Cas initial Modification UL_a Modification UL_b Modification UL_c

+8% -41%

-21%

-13% -14%

La réduction de l’écart-type est plus marquée sur le LEC en réaction à la modification LEC_b que sur l’UL en réaction aux modifications UL_b et UL_c. En effet, les indices de Sobol (ordre total) liés au CAPEX PV pour le LEC sont plus importants que ceux liés à p1 (probabilité d’occurrence de la ST alternative de production PV dégradée modérément) et à la perte de capacité de la batterie pour l’UL. Le potentiel de réduction de la variabilité est donc plus important pour le LEC.

Cette deuxième propagation des incertitudes permet de constater que l’AS globale aide à identifier les paramètres clés que l’utilisateur doit chercher à mieux connaître afin de réduire la variabilité des sorties. Dans le cas illustratif, l’écart-type est diminué jusqu’à 41% pour l’UL (Cas 0, Modification UL_b) et quasiment de moitié pour le LEC (Modification LEC_b) par la réduction de l’amplitude de l’incertitude d’un unique paramètre (de 50%). Ainsi, les informations tirées de l’ASG peuvent s’avérer extrêmement utiles pour orienter les recherches pour améliorer les connaissances sur les paramètres incertains les plus influents sur le modèle.

Conclusion

L’approche présentée dans cette section, ou Approche Analyse de Sensibilité est constituée de deux parties : la propagation des incertitudes à travers le modèle et l’analyse de sensibilité globale à proprement parler. La propagation quantifie la variabilité des sorties du modèle soumis aux incertitudes et l’ASG identifie les paramètres incertains les plus influents sur la variabilité de ces sorties. L’ASG est réalisée en deux étapes, méthode proposée originellement par (Campolongo et al. 1999) :

- Étape 1 : Calibration des facteurs (dits aussi paramètres incertains) via la méthode Morris, méthode peu coûteuse en nombre d’appels au modèle.

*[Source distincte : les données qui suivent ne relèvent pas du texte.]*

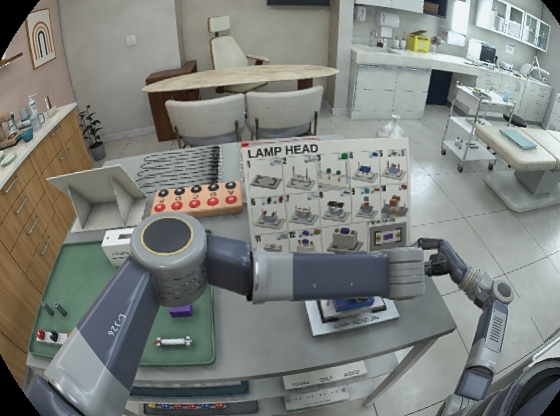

- Étape 2 : Hiérarchisation des facteurs (ou paramètres incertains) par le calcul des indices de Sobol, méthode très précise et ne requérant aucune hypothèse sur le modèle utilisé, mais assez coûteuse en nombre d’appels au modèle.

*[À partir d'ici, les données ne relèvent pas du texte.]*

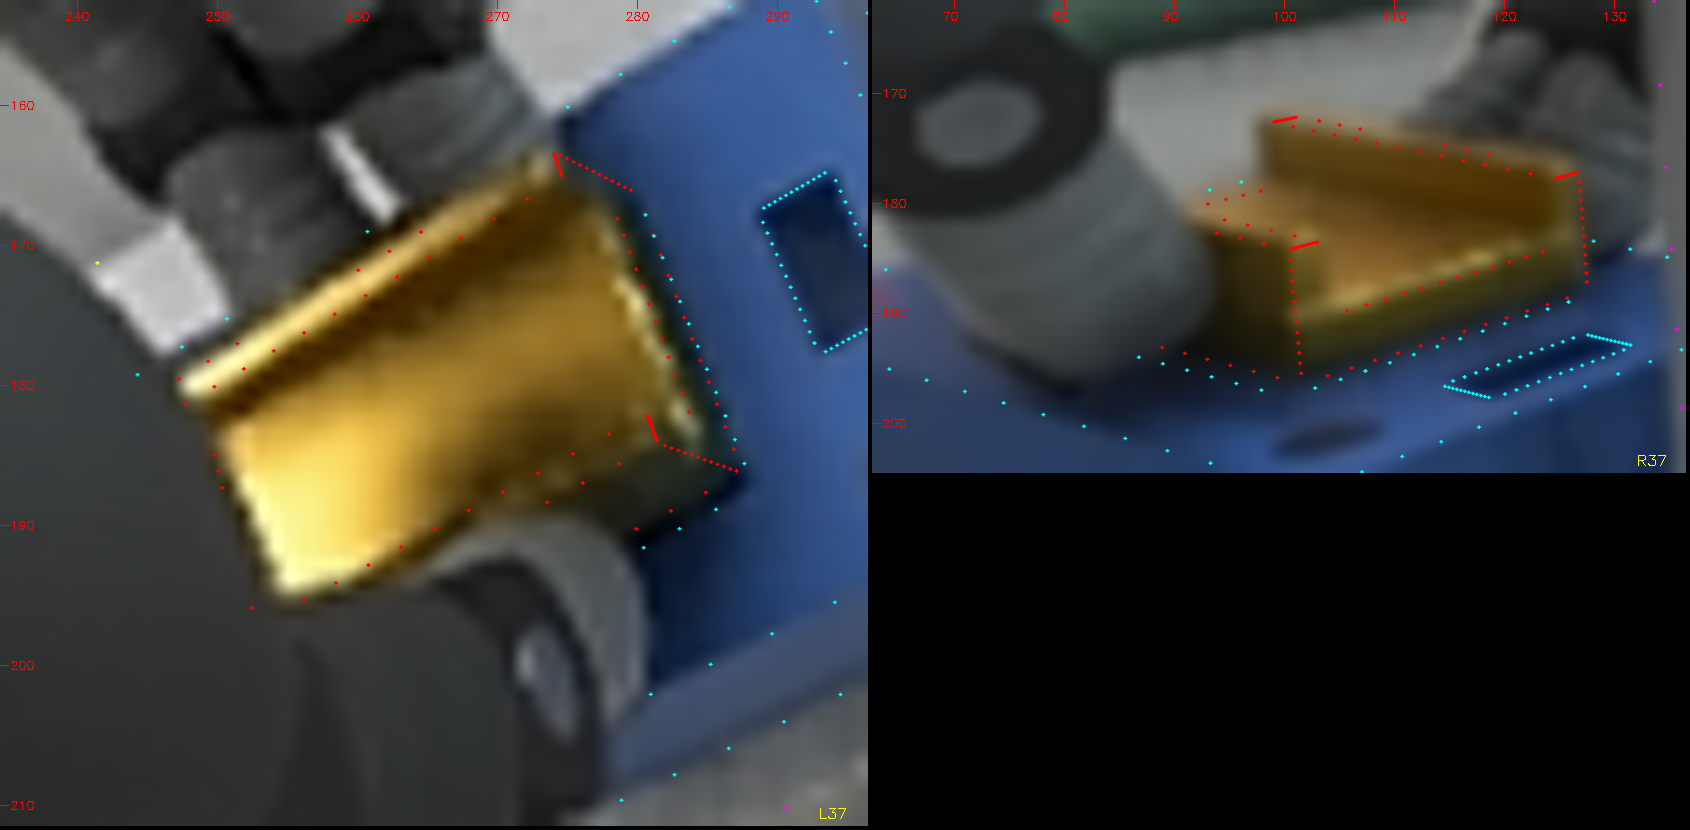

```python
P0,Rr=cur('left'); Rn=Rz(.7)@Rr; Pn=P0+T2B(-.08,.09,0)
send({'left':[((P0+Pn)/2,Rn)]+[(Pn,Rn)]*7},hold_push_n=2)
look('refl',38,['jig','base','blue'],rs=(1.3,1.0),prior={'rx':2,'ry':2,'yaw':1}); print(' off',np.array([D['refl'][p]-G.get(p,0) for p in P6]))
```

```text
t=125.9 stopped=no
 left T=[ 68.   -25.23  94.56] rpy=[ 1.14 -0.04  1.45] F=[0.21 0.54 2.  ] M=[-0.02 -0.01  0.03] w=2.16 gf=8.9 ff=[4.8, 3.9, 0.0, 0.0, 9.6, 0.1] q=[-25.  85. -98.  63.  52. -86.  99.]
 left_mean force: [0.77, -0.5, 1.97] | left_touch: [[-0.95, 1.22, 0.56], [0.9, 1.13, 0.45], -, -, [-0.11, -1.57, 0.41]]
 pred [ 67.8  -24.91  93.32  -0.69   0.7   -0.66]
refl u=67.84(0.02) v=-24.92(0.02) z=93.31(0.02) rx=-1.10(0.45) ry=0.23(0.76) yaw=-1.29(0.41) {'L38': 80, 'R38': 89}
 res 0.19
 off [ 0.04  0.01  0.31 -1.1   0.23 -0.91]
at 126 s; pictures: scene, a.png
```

Ces choix ont été réalisés en connaissance du modèle utilisé pour le cas illustratif : pas d’hypothèse de linéarité ou de monotonie et un modèle suffisamment rapide pour l’utilisation d’une méthode requérant de nombreux appels à celui-ci.

L’application au cas illustratif montre que la méthode Morris permet d’exclure de l’analyse un grand nombre de paramètres incertains peu influents parmi les 28 entrées incertaines identifiées. Pour l’UL, l’ensemble des paramètres économiques est éliminé et seuls 9 paramètres techniques sont conservés. Pour le LEC, seuls 13 paramètres techniques et économiques sont conservés. Cette étape est extrêmement utile, à la fois pour réduire le nombre d’appels au modèle dans le calcul des indices de Sobol, mais aussi pour ne pas engager des efforts pour réduire l’incertitude (de manière théorique ou en investissant dans des composants plus coûteux mais plus fiables) sans avoir priorisé les bonnes cibles.

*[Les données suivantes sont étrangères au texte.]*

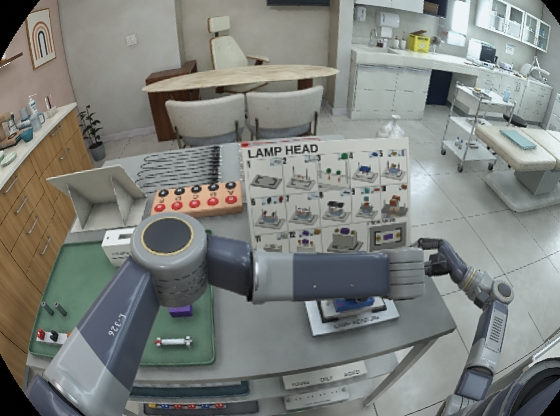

Le calcul des indices de Sobol permet ensuite, au-delà d’identifier les paramètres les plus influents sur la variance des sorties, de donner quantitativement la part de responsabilité de chacune des entrées incertaines dans la variance des sorties.

Ainsi, dans le cas illustratif, l’incertitude sur le CAPEX des panneaux PV et dans une moindre mesure sur l’OPEX de ceux-ci sont quasiment les seuls responsables de la variance du LEC. Quant à la variance de l’UL, celle-ci est causée principalement par les incertitudes sur la probabilité d’occurrence d’un ST alternative de production PV faiblement dégradée, la perte de capacité de la batterie, ainsi que le rendement en décharge de la batterie et de manière un peu moins marquée son rendement en charge.

Ces résultats montrent que les parts de responsabilité sont fortement liées au dimensionnement du système, mais que la quantification fournie par les indices de Sobol (ordre total) ne peut pas être intuitée sans la réalisation de l’AAS complète, c’est-à-dire l’ASG suivant la quantification des sources réalisée de manière scrupuleuse. En effet, le Chapitre 6 permettra de montrer qu’une réalisation superficielle de l’étape de quantification des sources, présente dans l’AAS (mais par ailleurs aussi dans AOSMO) conduit à une mauvaise identification des paramètres incertains les plus influents.